The approach we describe of identifying changes in gene expression during epileptogenesis in critical brain regions and then examining the functional effect of preventing or augmenting these changes, has been applied to a number of genes as described below.
Galanin is a bioactive compound that co-exists with classical neurotransmitters and often inhibits their release. Galanin mediates its action via three types of G protein-linked receptors GaR1-3. It is abundant in several brain structures including hippocampus, where its action is predominantly inhibitory.44
In animal models of SE, there is an acute reduction in the levels of galanin in the hippocampus.44
Galanin injection before induction of SE shortenes the duration of SE,44
whereas, galanin knock out mice have an increased propensity to develop SE.45
Using a gene therapy approach, Haberman and colleagues46
showed that injection of AAV containing coding sequence for active galanin peptide into inferior collicular cortex increased the threshold for seizure generation to electrical stimulation. A recent study by Kanter-Schlifke and colleagues,47
showed that overexpression of galanin by injection of AAV containing a galanin gene in hippocampus decreased duration of afterdischarges and increased the latency to develop generalized seizures in the kindling model of epilepsy. A more direct approach to increase the activity of galanin is to use galanin receptor agonists that can cross the blood brain barrier. Recently galnon, a low-molecular weight (677 Dalton) galanin receptor ligand, has been shown to affect various physiological as well as pathological functions.48
Galnon has been shown to have anticonvulsant activity in the pentylenetetrazol induced seizure model, where galnon injection reduced the seizure score and increased the seizure latency.49
Neuropeptide Y (NPY) is a peptide that has been associated with a number of biologically important functions such as learning and memory. NPY mediates its action through six receptors (Y1-6) that belong to the G-protein coupled superfamily. A number of studies carried out in different animal models of epilepsy have observed that there is an increase in NPY expression in the mossy fiber pathway of the hippocampus suggesting a modulatory role of NPY in epileptic activity.50
Also, mice that lack NPY have a reduced threshold to develop seizures with pentylenetetrazol and develop spontaneous seizures.51
A recent study by Noe and colleagues52
showed that rats that were injected with AAV containing an NYP gene 14 weeks after SE induction halted the progression of seizure activity.
Adenosine is an inhibitory modulator that mediates it action through four G-protein coupled receptors A1
. Decreased adenosine levels53
and long-term reduction in A1
have been observed in different animal models of epileptogenesis. Adenosine antagonists have been shown to reduce the threshold for seizure development.53
In the hippocampal kindling model of epilepsy, rats that were implanted with myoblast grafts that were engineered to release adenosine by inhibiting adenosine kinase, an enzyme that converts adenosine to adenosine 3’,5’-monophosphate, reduced seizure duration for 3 weeks after transplantation.55
Similarly, implantation of human mesenchymal stem cells transduced with lentivirus containing RNAi against adenosine kinase in the hippocampus of mice resulted in a 35% reduction in seizure duration following kainic acid injection compared to control mice that were implanted with scrambled control sequence.56
In another recent study, Wilz and colleagues57
showed that adenosine released from implants over a period of 14 days inhibited development of epilepsy in the kindling model. These studies provide a strong rationale for use of adenosine augmentation as a therapy for intractable epilepsy.
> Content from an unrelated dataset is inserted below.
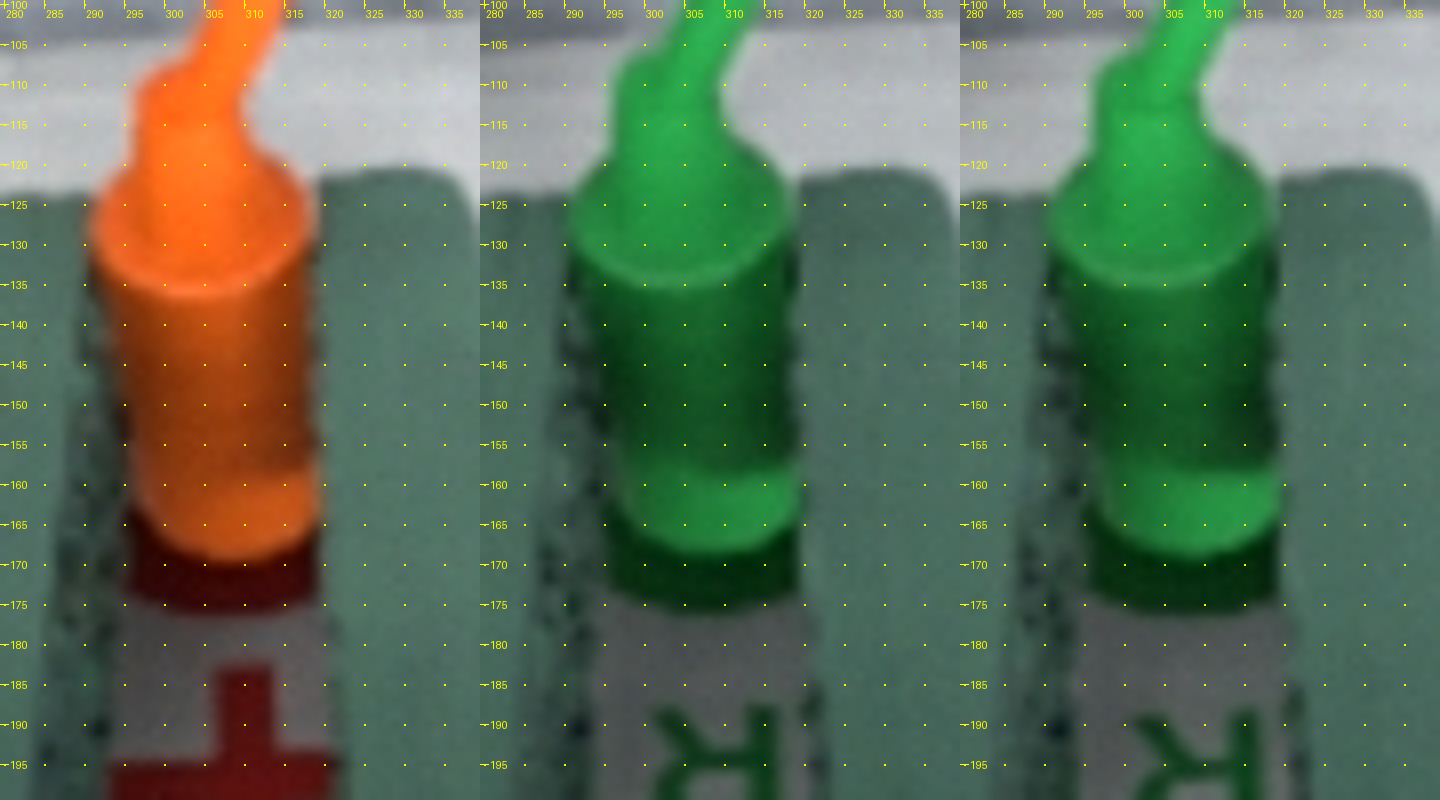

Glial Cell line-Derived Neurotrophic Factor (GDNF) is a member of GDNF family of trophic factors58
that has been shown to increase following seizures59
and intraventricular infusion of GDNF has been shown to suppress seizures in various animal models of epilepsy.60,61
A recent study by Kanter-Shilfke and colleagues62
showed that overexpression of GDNF using recombinant adeno-associated viral (rAAV) vector suppressed generalized seizure activity but could not prevent kindling epileptogenesis.